Klaim swasembada beras pada tahun 2008 disebut sebagai hasil dari Program Peningkatan Produksi Beras Nasional (P2BN). Berbagai subsidi, bantuan langsung dan insentif diberikan kepada petani dalam bentuk benih unggul berpotensi hasil tinggi termasuk padi hibrida, pupuk kimia (N, P, K) dan pupuk organik.

Ketika pada tahun 2011 ledakan populasi wereng coklat di Jawa Barat bagian utara terhenti, ledakan populasi wereng di Jawa Tengah dan Jawa Timur kecenderungannya justru meluas. Daerah eks Karesidenan Surakarta yang secara tradisional dikenal sebagai lumbung padi Jawa Tengah, meliputi tujuh kabupaten/kota yaitu Klaten, Boyolali, Sukoharjo, Wonogiri, Karanganyar, Sragen, dan Kota Surakarta hingga saat ini masih terancam oleh hama wereng

(16)

2

coklat. Apabila merujuk pada UU no 2007 tentang Penanggulangan bencana, kejadian epidemi seperti ini telah terkategorikan bencana non alam. Dalam kondisi bencana, respon yang diharapkan tentu saja harus berbeda dengan kondisi normal. Tindakan yang berani, cepat, dan tepat perlu dilakukan, namun harus didukung oleh pemahaman yang benar agar tidak memperburuk keadaan.
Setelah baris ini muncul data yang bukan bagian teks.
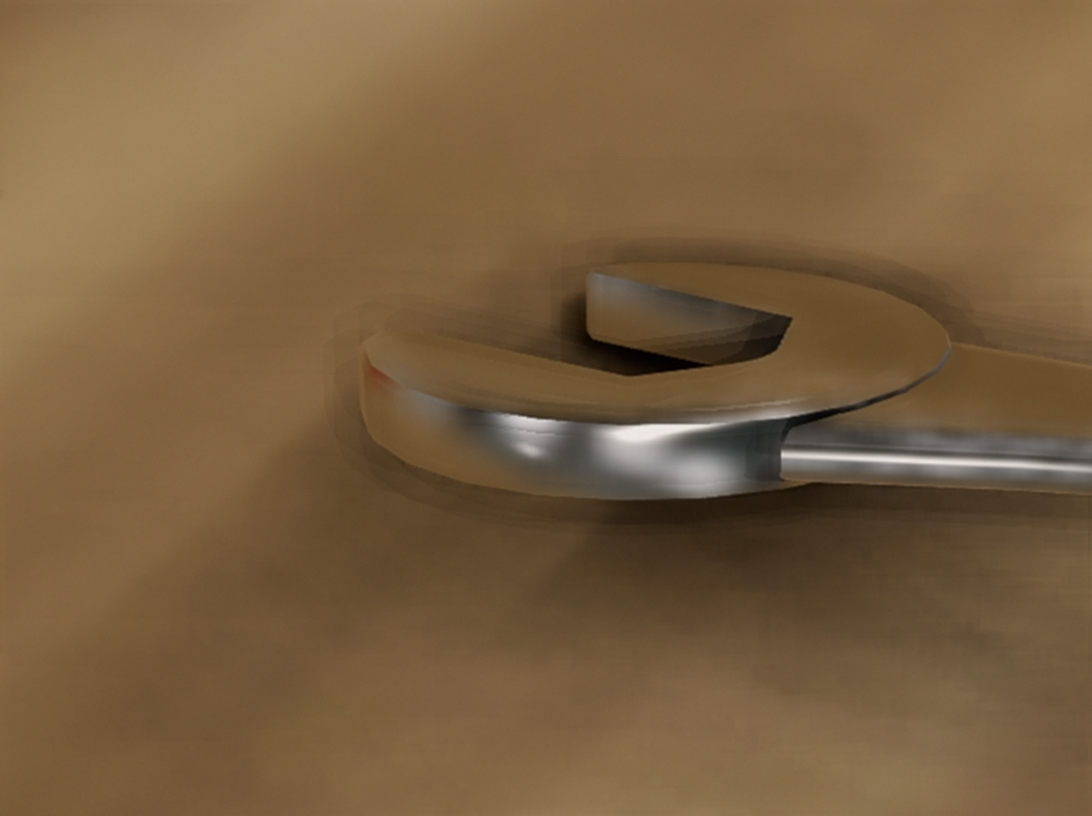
Hal penting lainnya adalah ledakan populasi wereng coklat kali ini bersifat regional. Negara-negara yang secara tradisional menjadi sumber impor beras Indonesia apabila produksi dalam negeri tidak mencukupi seperti Thailand, Vietnam, dan China juga tengah menghadapi masalah serupa (Bentur dan Viraktamath, 2008; Ooi 2010). Dengan demikian, impor beras yang biasa ditempuh untuk menutup kesenjangan antara produksi dalam dan kebutuhan domestik, atau sekedar untuk cadangan pangan nasional, kelak tidak mudah lagi dilakukan. Oleh karena itu, masalah wereng coklat harus diselesaikan demi menyelamatkan petani dan konsumen beras yang meliputi hampir semua rakyat Indonesia

Ledakan wereng coklat seharusnya tidak terjadi, kecuali kalau sejarahnya telah dilupakan (Ooi 2010). Pengendalian wereng coklat di Indonesia dengan penerapan PHT adalah cerita sukses era 80-an. Apalagi penelitiannya, terutama yang bersifat eksperimental, telah banyak dilakukan. Survei pun sering dilakukan, namun pengumpulan data terfokus pada luas serangan, berat ringannya serangan, maupun potensi ancaman terhadap produksi beras. Survei tersebut tidak mampu menghasilkan gambaran komprehensif tentang faktor-faktor kunci penyebab ledakan populasi wereng coklat di lapangan saat ini.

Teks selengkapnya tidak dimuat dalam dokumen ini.